Je manipule actuellement une vieille idée d’intrigue dont je vous ai peut-être parlé — l’histoire d’un homme qui trouve parmi des ruines manifestement antiques un spécimen (dont l’égale ancienneté est tout aussi évidente) de sa propre écriture en anglais. Cela s’expliquerait par le fait que ces ruines appartiennent à une race pré-humaine d’entités organiques infiniment supérieures à l’homme par leurs facultés mentales, qui auraient parcouru de leur vivant l’ensemble du spectre temporel grâce au transfert mental. Pour connaître l’ère future, ces entités projettent l’esprit d’une des leurs dans l’avenir et dans la conscience d’un individu de l’époque choisie. Ensuite cet esprit voyageur, occupant le corps de sa victime, absorbe toutes les informations possibles, avant de voler à travers le temps pour regagner son corps originel, tandis que l’esprit déplacé retrouve son corps libéré. Cet esprit déplacé a entre-temps trouvé refuge dans le corps du voyageur pré-humain ; il a donc vécu brièvement, en conscience, dans ce passé immémorial, où il a pu laisser un témoignage qu’il découvrirait des millions d’années plus tard, une fois dans son corps véritable, en fouillant ces ruines mégalithiques d’âge blasphématoire.

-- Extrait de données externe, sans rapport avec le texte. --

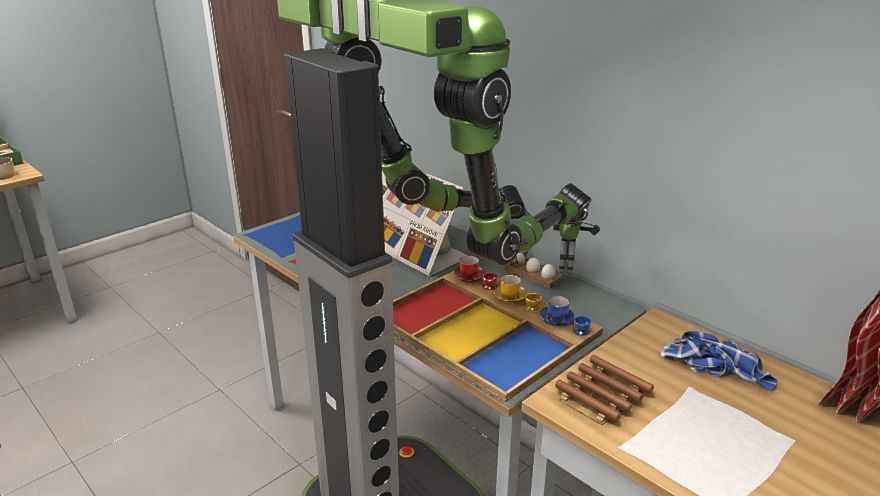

Eh bien… j’ai développé les grands traits de cette intrigue avec force allusions en 16 courtes pages, mais cela ne valait rien. Étique, cet essai échouait à convaincre, et la révélation paroxystique était sapée par la bouillie visionnaire qui la précédait. J’ai donc déchiré ces satanés feuillets et je suis en train de réécrire l’histoire dans le style qui était le mien dernièrement, en la jalonnant d’indices graduels afin d’opérer un dévoilement lent, par étapes. Me voici à la page 27 et je crains qu’il m’en faille 40 pour finir. Naturellement, je sais ce que la majorité en dira — si je décide de la taper et de la faire lire : « Prolixe —interminable — lent — rien ne se passe — pagination de petit roman pour une idée qui ne méritait qu’une nouvelle, etc. etc. etc. »

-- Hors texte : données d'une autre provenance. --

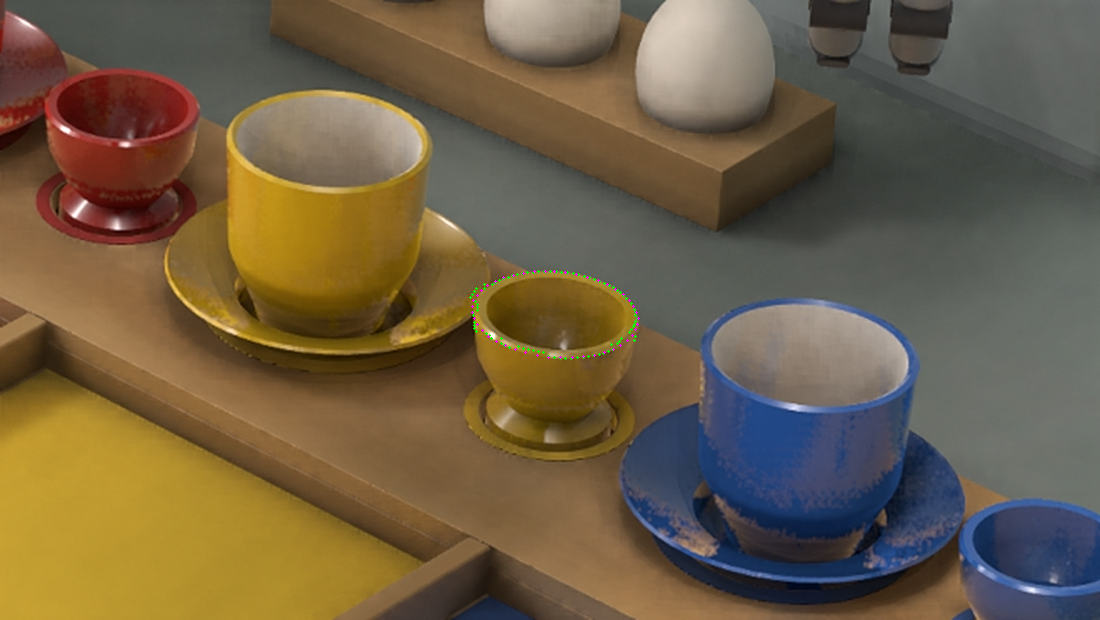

Il n’en demeure pas moins que c’est le mieux que je puisse faire avec cette idée. Le traitement plus concis était totalement inadéquat – il effleurait à peine les bizarres et nombreuses implications de l’hypothèse centrale. C’est ainsi. Je ne parviendrai probablement jamais à formuler clairement ce que je balbutie, mais seule l’expérimentation en décidera. […]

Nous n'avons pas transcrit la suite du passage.